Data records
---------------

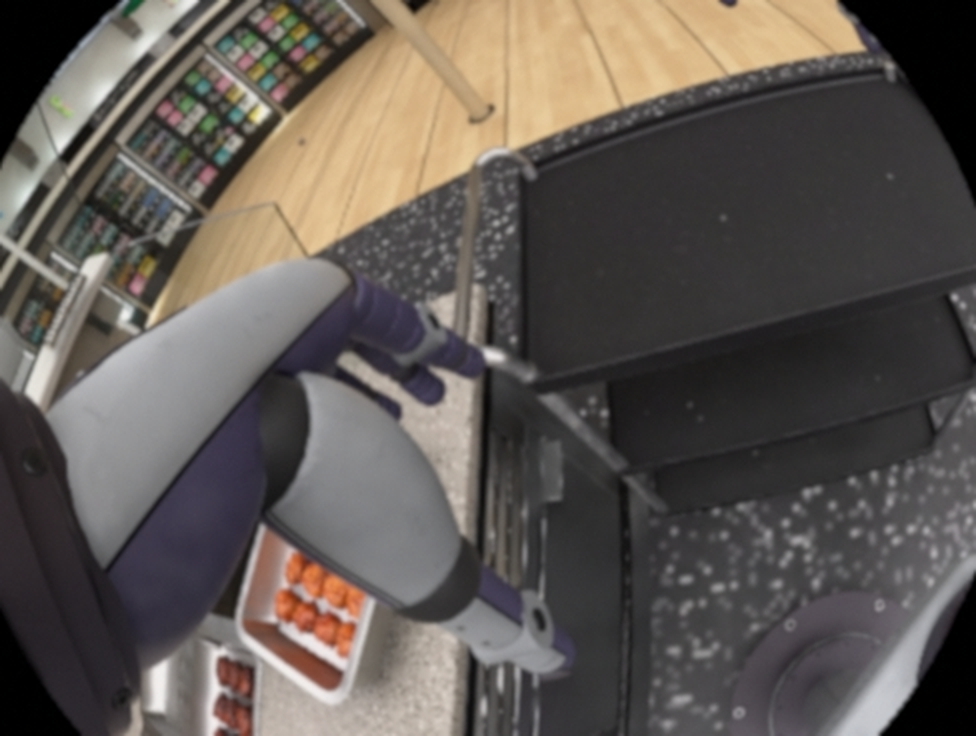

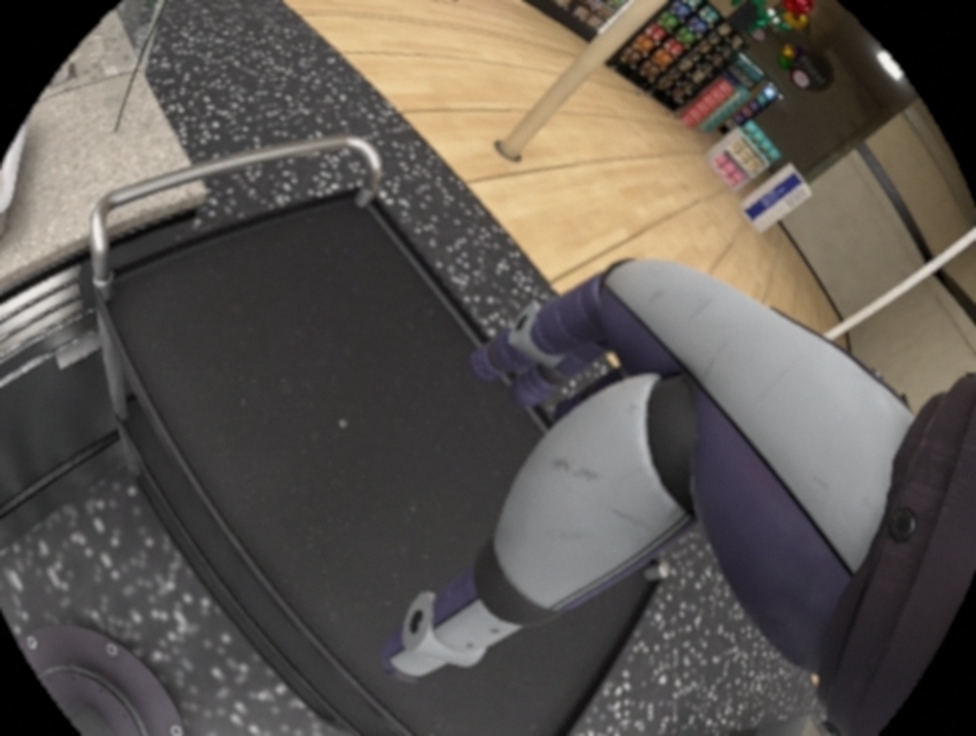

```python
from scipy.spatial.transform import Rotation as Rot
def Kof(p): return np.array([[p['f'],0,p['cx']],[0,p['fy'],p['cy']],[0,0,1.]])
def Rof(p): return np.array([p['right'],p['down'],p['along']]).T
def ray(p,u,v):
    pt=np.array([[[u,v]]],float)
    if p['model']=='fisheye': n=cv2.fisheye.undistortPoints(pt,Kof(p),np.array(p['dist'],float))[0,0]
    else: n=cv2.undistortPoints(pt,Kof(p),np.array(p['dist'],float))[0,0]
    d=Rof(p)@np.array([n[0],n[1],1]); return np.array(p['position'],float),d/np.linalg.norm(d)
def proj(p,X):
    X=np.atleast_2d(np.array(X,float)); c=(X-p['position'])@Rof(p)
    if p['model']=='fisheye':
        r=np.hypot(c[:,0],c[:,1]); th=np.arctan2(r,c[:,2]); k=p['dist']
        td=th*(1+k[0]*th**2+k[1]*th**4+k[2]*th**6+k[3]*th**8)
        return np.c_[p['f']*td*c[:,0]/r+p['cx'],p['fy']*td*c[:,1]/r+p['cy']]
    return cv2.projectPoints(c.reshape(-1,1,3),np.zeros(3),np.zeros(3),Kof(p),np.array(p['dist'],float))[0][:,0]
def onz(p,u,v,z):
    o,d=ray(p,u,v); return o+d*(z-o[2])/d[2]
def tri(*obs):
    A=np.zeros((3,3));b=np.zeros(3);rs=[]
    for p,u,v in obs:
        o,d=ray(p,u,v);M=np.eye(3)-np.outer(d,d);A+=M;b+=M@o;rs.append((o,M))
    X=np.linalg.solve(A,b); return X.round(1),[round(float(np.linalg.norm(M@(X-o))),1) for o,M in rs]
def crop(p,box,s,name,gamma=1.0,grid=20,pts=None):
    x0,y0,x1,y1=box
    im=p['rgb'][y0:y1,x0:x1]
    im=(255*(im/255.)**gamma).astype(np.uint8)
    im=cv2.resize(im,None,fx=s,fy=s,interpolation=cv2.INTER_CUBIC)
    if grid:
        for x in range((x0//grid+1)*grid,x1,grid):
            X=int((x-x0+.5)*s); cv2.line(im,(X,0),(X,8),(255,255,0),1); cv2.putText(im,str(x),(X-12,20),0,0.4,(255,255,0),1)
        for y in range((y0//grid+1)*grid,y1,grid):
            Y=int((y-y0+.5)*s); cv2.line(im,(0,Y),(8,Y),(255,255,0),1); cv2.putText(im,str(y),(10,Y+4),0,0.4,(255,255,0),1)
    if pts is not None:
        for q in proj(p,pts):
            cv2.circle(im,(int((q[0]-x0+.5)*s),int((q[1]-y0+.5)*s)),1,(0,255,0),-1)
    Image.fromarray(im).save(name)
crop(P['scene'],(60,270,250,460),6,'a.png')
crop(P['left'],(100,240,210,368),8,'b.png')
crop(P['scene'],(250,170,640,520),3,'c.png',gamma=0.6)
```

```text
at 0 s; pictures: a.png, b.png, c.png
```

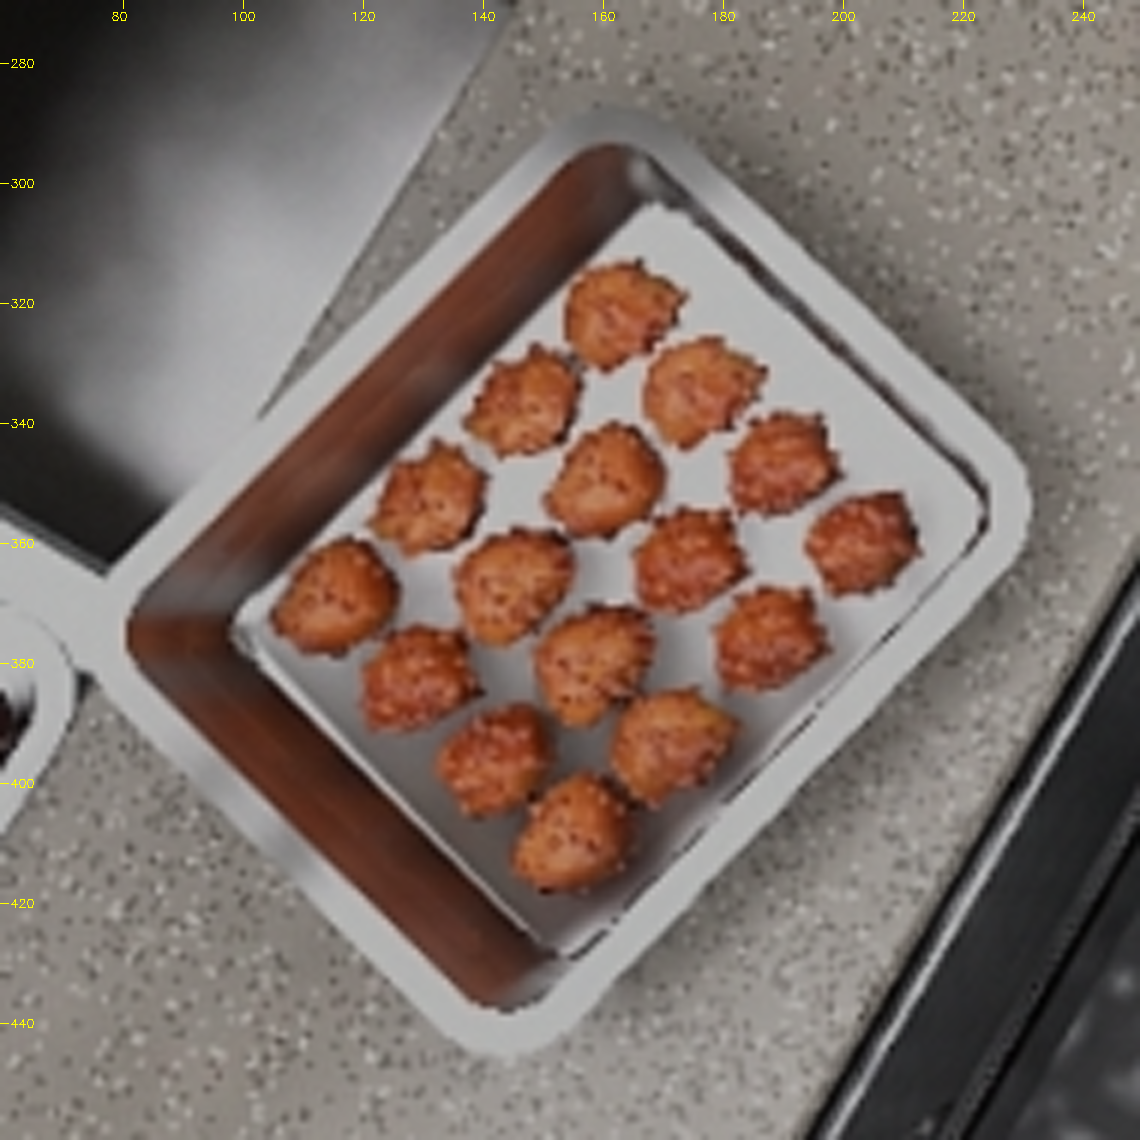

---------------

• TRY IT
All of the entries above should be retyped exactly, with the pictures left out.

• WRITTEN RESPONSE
```python
from scipy.spatial.transform import Rotation as Rot
def Kof(p): return np.array([[p['f'],0,p['cx']],[0,p['fy'],p['cy']],[0,0,1.]])
def Rof(p): return np.array([p['right'],p['down'],p['along']]).T
def ray(p,u,v):
    pt=np.array([[[u,v]]],float)
    if p['model']=='fisheye': n=cv2.fisheye.undistortPoints(pt,Kof(p),np.array(p['dist'],float))[0,0]
    else: n=cv2.undistortPoints(pt,Kof(p),np.array(p['dist'],float))[0,0]
    d=Rof(p)@np.array([n[0],n[1],1]); return np.array(p['position'],float),d/np.linalg.norm(d)
def proj(p,X):
    X=np.atleast_2d(np.array(X,float)); c=(X-p['position'])@Rof(p)
    if p['model']=='fisheye':
        r=np.hypot(c[:,0],c[:,1]); th=np.arctan2(r,c[:,2]); k=p['dist']
        td=th*(1+k[0]*th**2+k[1]*th**4+k[2]*th**6+k[3]*th**8)
        return np.c_[p['f']*td*c[:,0]/r+p['cx'],p['fy']*td*c[:,1]/r+p['cy']]
    return cv2.projectPoints(c.reshape(-1,1,3),np.zeros(3),np.zeros(3),Kof(p),np.array(p['dist'],float))[0][:,0]
def onz(p,u,v,z):
    o,d=ray(p,u,v); return o+d*(z-o[2])/d[2]
def tri(*obs):
    A=np.zeros((3,3));b=np.zeros(3);rs=[]
    for p,u,v in obs:
        o,d=ray(p,u,v);M=np.eye(3)-np.outer(d,d);A+=M;b+=M@o;rs.append((o,M))
    X=np.linalg.solve(A,b); return X.round(1),[round(float(np.linalg.norm(M@(X-o))),1) for o,M in rs]
def crop(p,box,s,name,gamma=1.0,grid=20,pts=None):
    x0,y0,x1,y1=box
    im=p['rgb'][y0:y1,x0:x1]
    im=(255*(im/255.)**gamma).astype(np.uint8)
    im=cv2.resize(im,None,fx=s,fy=s,interpolation=cv2.INTER_CUBIC)
    if grid:
        for x in range((x0//grid+1)*grid,x1,grid):
            X=int((x-x0+.5)*s); cv2.line(im,(X,0),(X,8),(255,255,0),1); cv2.putText(im,str(x),(X-12,20),0,0.4,(255,255,0),1)
        for y in range((y0//grid+1)*grid,y1,grid):
            Y=int((y-y0+.5)*s); cv2.line(im,(0,Y),(8,Y),(255,255,0),1); cv2.putText(im,str(y),(10,Y+4),0,0.4,(255,255,0),1)
    if pts is not None:
        for q in proj(p,pts):
            cv2.circle(im,(int((q[0]-x0+.5)*s),int((q[1]-y0+.5)*s)),1,(0,255,0),-1)
    Image.fromarray(im).save(name)
crop(P['scene'],(60,270,250,460),6,'a.png')
crop(P['left'],(100,240,210,368),8,'b.png')
crop(P['scene'],(250,170,640,520),3,'c.png',gamma=0.6)
```

```text
at 0 s; pictures: a.png, b.png, c.png
```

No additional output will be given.